Robert LEWANDOWSKI (3,0) – Kiedy już dostał piłkę, to od razu próbował uruchomić swoich partnerów. Bardzo często się cofał, bo sam dobrych podań dostawał niewiele. „Lewy” musiał więc brać sprawy w swoje ręce, ale z kim on miał dzisiaj grać? Napastnik, nawet ten najlepszy żyje z tego, co wypracują mu koledzy. Z pustego i Lewandowski nie naleje.
Rezerwowi:
Adrian MIERZEJEWSKI (2,5) – Wniósł nieco ożywienia w nasze szeregi, ale powiedzmy sobie szczerze, na tle kompletnie bezproduktywnego Sobiech, nawet Przemysław Tytoń dałby nam kilka nowych opcji w grze ofensywnej. Mierzejewski na kolana co prawda nie rzucił, ale jakiś malutki plusik można zapisać przy jego nazwisku.
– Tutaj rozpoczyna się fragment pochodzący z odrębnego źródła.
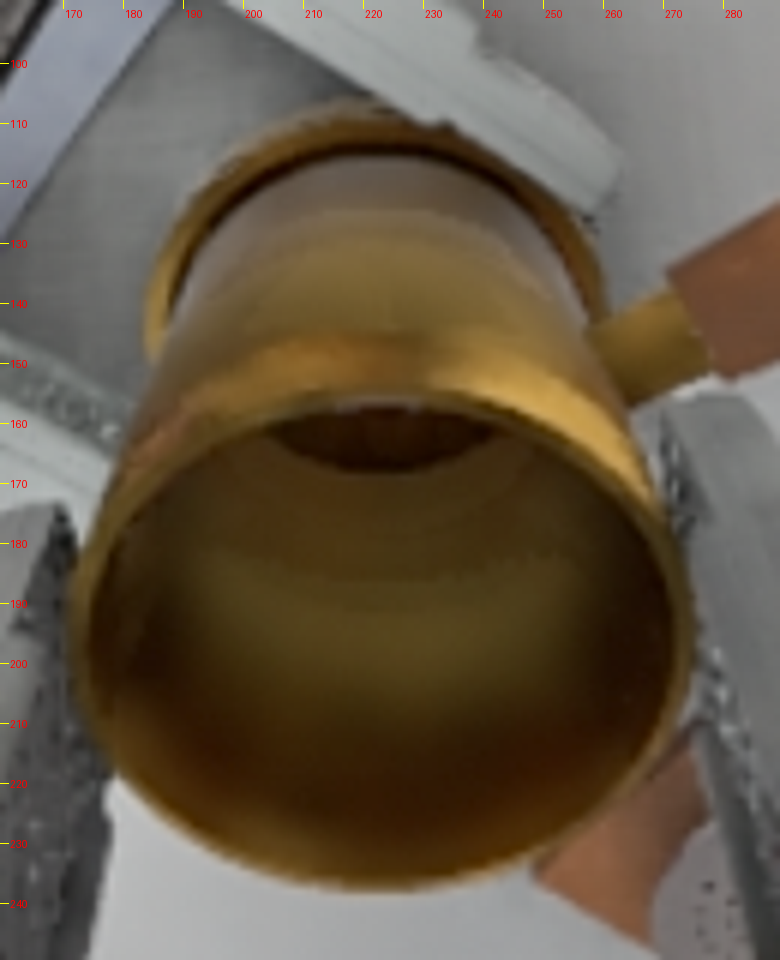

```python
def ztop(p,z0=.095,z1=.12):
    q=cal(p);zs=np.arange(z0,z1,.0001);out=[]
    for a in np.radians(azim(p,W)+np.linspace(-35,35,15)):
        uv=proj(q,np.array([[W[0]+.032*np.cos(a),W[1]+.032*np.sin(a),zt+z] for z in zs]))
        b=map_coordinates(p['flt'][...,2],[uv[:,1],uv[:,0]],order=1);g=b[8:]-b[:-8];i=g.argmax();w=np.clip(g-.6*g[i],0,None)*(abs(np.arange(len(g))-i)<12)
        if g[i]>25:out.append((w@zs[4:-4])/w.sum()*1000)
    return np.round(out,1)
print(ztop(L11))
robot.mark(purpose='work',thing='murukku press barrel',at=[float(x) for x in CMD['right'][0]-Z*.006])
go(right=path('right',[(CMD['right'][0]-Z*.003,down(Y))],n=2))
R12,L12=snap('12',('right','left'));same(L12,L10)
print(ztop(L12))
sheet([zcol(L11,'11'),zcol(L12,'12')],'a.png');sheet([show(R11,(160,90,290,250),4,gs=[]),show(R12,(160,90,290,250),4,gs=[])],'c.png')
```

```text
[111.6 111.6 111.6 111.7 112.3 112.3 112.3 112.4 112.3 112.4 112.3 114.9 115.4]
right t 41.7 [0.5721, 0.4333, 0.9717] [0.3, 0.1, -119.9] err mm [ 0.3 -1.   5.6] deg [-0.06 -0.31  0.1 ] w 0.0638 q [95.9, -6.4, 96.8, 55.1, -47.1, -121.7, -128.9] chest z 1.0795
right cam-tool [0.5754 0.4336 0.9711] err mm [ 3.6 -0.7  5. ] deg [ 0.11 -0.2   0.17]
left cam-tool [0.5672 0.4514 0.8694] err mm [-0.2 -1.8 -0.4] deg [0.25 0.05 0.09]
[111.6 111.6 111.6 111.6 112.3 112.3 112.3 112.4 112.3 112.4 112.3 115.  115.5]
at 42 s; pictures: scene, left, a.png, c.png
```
Kamil GROSICKI (2,0) – Jego wejście miało dać reprezentacji powiew świeżości, ale jakoś nieszczególnie mogliśmy to zaobserwować. Kilka razy ruszył ofensywnie, ale przeważnie tracił piłkę i niczego konstruktywnego nie udało się z tego zbudować.
Janusz GOL (bez oceny) – Pojawił się na boisku, odhaczył kolejny mecz w narodowych barwach i to by było właściwie na tyle. Może, gdyby otrzymał szansę w nieco większym wymiarze czasowy, to mógłby pokazać się z lepszej strony.
Arkadiusz PIECH (bez oceny) – Snajper Ruchu wszedł na boisko w samej końcówce, ale mimo tego zdołał wypracować sobie dwie okazje i oddał dwa celne strzały na bramkę Sergeia Pareiki. Szkoda, że nie dostał więcej czasu.